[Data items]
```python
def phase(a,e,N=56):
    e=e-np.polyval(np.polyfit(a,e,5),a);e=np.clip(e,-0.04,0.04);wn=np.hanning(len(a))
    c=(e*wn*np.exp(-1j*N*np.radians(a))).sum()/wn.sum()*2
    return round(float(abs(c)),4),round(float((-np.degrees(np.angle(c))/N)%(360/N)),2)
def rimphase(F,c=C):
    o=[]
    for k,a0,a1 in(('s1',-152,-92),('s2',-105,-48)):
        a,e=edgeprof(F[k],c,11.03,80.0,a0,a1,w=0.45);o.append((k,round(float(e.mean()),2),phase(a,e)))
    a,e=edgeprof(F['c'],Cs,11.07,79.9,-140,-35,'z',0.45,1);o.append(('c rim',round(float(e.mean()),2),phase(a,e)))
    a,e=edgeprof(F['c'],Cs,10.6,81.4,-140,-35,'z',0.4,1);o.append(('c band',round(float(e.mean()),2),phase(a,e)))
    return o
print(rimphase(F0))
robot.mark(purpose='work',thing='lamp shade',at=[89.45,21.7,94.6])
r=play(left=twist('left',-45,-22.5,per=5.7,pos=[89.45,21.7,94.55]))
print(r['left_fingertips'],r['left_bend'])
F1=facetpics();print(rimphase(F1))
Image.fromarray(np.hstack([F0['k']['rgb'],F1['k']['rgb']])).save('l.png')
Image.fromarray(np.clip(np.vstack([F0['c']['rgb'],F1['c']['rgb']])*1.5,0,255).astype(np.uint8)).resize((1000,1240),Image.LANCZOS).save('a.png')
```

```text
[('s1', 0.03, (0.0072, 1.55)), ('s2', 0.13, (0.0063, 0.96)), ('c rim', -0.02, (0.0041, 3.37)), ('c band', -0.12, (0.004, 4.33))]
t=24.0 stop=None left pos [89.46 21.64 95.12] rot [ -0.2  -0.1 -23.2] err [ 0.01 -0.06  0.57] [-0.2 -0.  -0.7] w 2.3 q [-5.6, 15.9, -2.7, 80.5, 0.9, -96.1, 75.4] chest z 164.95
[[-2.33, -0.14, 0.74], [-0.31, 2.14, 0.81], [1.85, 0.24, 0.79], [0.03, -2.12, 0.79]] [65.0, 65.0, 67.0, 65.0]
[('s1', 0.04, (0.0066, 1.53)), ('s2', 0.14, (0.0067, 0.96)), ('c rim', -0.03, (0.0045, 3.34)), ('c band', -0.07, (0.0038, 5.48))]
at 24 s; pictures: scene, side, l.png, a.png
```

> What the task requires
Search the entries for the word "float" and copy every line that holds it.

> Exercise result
    return round(float(abs(c)),4),round(float((-np.degrees(np.angle(c))/N)%(360/N)),2)
        a,e=edgeprof(F[k],c,11.03,80.0,a0,a1,w=0.45);o.append((k,round(float(e.mean()),2),phase(a,e)))
    a,e=edgeprof(F['c'],Cs,11.07,79.9,-140,-35,'z',0.45,1);o.append(('c rim',round(float(e.mean()),2),phase(a,e)))
    a,e=edgeprof(F['c'],Cs,10.6,81.4,-140,-35,'z',0.4,1);o.append(('c band',round(float(e.mean()),2),phase(a,e)))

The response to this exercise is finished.